Good manufacturing jobs

I promised to pass along some of the interesting articles and reports that I ran across in my new job.  Here’s the first one, Babies, Bathwater, and American Manufacturing: What’s Worth Saving and How, by Dan Luria and Joel Rogers of the Center on Wisconsin Strategy (yes, the acronym is COWS).

It’s a short article (only 5 pages), and worth reading in its whole, but these are some of the points that jumped out at me:

All manufacturing jobs are not equal.  When put like this, this seems like a statement of the obvious.  But much of the writing and rhetoric about manufacturing treats it all the same, whether acting as if all manufacturing jobs are worth fighting for (what Luria and Rogers call "manufacturing centrism", the glorification of making "something you can drop on your foot") or dismissing them all as hopelessly 20th century.

In deciding whether a job is good or bad, you need to control for the amount of education/training required.  A job that pays $14 an hour is great for a high school dropout, and quite respectable for a high school graduate, but pretty depressing for someone with a 4 year degree.  If two jobs pay the same amount, but one requires several years of specialized training first, the other one is a lot more attractive.
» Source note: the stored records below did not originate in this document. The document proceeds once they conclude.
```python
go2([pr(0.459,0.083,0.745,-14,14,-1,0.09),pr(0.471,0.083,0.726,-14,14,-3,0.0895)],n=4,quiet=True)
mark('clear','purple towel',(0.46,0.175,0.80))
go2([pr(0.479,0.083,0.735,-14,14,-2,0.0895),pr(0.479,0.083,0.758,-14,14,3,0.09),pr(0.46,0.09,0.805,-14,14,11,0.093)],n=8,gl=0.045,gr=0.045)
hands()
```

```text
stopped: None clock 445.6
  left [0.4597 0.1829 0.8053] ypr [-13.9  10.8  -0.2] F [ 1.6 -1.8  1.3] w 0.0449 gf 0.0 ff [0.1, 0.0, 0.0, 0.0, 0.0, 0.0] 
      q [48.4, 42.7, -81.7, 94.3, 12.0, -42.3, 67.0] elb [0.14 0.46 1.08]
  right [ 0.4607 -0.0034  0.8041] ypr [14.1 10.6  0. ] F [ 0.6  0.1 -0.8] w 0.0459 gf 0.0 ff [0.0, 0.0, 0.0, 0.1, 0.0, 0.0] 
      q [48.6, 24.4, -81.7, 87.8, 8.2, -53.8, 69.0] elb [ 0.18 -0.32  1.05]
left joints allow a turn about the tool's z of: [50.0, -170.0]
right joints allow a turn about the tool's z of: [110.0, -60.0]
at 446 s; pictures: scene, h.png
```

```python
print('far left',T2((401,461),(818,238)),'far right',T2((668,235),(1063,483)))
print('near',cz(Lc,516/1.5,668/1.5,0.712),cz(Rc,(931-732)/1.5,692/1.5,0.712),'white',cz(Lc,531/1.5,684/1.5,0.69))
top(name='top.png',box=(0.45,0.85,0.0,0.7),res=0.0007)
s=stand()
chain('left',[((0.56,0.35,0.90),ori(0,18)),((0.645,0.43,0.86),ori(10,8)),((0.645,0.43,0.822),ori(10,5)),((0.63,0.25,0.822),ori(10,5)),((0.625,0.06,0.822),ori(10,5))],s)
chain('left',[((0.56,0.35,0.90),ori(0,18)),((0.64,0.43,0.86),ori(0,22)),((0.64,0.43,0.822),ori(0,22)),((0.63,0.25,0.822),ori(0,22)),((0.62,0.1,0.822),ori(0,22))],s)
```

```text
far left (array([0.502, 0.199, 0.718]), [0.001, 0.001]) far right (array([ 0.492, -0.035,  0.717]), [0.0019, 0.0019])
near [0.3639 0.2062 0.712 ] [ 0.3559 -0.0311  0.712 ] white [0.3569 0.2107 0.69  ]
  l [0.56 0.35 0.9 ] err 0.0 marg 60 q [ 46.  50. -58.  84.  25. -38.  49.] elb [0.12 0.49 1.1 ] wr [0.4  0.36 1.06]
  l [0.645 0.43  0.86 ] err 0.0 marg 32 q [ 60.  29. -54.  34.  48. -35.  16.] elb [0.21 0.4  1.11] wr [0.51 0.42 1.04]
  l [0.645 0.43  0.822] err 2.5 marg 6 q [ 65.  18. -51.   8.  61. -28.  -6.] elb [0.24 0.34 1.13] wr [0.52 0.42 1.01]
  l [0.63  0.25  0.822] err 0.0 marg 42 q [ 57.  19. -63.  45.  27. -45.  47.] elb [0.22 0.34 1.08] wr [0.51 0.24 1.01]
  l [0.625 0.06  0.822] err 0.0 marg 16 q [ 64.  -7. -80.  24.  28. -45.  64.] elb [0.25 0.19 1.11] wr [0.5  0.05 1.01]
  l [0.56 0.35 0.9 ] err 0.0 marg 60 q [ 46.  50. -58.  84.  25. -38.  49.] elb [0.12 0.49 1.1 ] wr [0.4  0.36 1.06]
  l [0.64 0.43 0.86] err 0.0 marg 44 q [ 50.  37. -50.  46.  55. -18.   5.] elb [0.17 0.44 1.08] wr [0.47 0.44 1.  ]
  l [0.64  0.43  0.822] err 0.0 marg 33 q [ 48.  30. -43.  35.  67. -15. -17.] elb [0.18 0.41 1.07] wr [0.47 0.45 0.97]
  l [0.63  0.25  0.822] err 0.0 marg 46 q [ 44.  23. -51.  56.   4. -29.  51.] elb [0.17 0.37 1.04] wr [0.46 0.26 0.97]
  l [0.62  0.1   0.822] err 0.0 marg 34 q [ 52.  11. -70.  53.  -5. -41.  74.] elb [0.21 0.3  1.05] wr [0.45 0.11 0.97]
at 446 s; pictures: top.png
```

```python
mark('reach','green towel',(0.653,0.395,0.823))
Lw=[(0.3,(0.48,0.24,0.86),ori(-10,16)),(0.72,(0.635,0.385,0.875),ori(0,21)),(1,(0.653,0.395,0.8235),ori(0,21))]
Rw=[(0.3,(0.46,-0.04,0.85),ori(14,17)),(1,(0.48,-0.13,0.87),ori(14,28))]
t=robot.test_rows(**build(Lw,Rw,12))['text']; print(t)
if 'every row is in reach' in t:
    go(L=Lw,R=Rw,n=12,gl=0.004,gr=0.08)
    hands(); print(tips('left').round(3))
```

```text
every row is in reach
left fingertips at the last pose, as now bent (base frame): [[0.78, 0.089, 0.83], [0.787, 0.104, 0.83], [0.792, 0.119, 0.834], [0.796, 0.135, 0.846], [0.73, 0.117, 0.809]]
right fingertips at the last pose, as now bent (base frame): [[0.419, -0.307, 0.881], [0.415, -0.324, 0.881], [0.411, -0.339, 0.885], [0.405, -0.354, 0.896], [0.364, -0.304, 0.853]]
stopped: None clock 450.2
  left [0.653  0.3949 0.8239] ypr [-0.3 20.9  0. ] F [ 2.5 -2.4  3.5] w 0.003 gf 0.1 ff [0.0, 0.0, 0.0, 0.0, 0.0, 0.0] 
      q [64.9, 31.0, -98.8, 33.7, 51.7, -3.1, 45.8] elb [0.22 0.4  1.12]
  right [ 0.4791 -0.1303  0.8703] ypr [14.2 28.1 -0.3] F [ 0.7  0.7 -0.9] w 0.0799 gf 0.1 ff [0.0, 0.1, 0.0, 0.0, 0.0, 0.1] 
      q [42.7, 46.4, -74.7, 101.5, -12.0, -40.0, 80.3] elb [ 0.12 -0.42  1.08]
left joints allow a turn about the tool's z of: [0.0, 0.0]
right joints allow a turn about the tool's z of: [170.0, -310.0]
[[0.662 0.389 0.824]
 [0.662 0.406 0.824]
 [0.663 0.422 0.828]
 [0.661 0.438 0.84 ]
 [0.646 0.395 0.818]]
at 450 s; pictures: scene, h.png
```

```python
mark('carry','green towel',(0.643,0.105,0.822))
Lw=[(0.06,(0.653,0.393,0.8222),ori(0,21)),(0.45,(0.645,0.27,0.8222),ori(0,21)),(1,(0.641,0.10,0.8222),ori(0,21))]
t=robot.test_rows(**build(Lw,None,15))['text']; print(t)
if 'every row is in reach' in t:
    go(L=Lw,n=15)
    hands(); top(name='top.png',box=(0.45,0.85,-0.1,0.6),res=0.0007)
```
My expansion on this idea is that jobs that require firm specific training are worse than jobs that require industry specific training, which in turn are worse than jobs that require general skills.  If you’re going to ask a potential worker to go to school for two years to develop skills that aren’t going to help them get a job anywhere else, you darn well better be guaranteeing them a job for the long haul.

Employers have been politically united beyond their interest — good employers don’t fight to be treated differently from bad employers.  As Luria and Rogers write, "owing to the relative weakness of labor in the U.S., there is an unnatural degree of class cohesion in the American business community, which further encourages supression of differences in interest within it."  I thought this was an interesting point, mostly because it’s so pervasively true that it fades into the wallpaper.  I know the business community isn’t entirely monolithic — the Committee for Economic Development certainly doesn’t argue for the same positions as the US Chamber of Commerce — but it doesn’t differentiate itself along the lines of job quality.  You don’t see employers who provide health insurance lobbying for higher taxes on those who don’t.

2 Responses to “Good manufacturing jobs”

  1. bj Says:

    We occasionally see hints of “good employers” advocating against the bad ones here in Seattle/Washington state. Recently it was on discussion of health insurance initiative (or it might have been the disability insurance pool). An organized consortium of business did advocate for employee friendly policies.
    I think the division between employers who are more generous/less generous to their employees hasn’t become significant because “good” employers don’t want to commit to always being good. They want to be able to change their minds. So, they don’t want to attack companies that don’t pay their share, especially if the result is a burden generally on taxpayers. I think the good/bad employers can be a bit more divided when they pay into a pool (for example, the unemployment insurance pool in WA, where your rate depends on how frequently your employees use the pool).
    bj
    PS: Remember 3:00 PM today.

  2. landismom Says:

    I agree with bj–the good employers seem to want to hold their options open, and therefore don’t seem to want to lobby against the bad ones. The notable exception is the Sustainable Business Network folks, but other than Ben & Jerry’s, I think they are mostly small businesses. Interesting article.
    Other than that, how’s the new job going?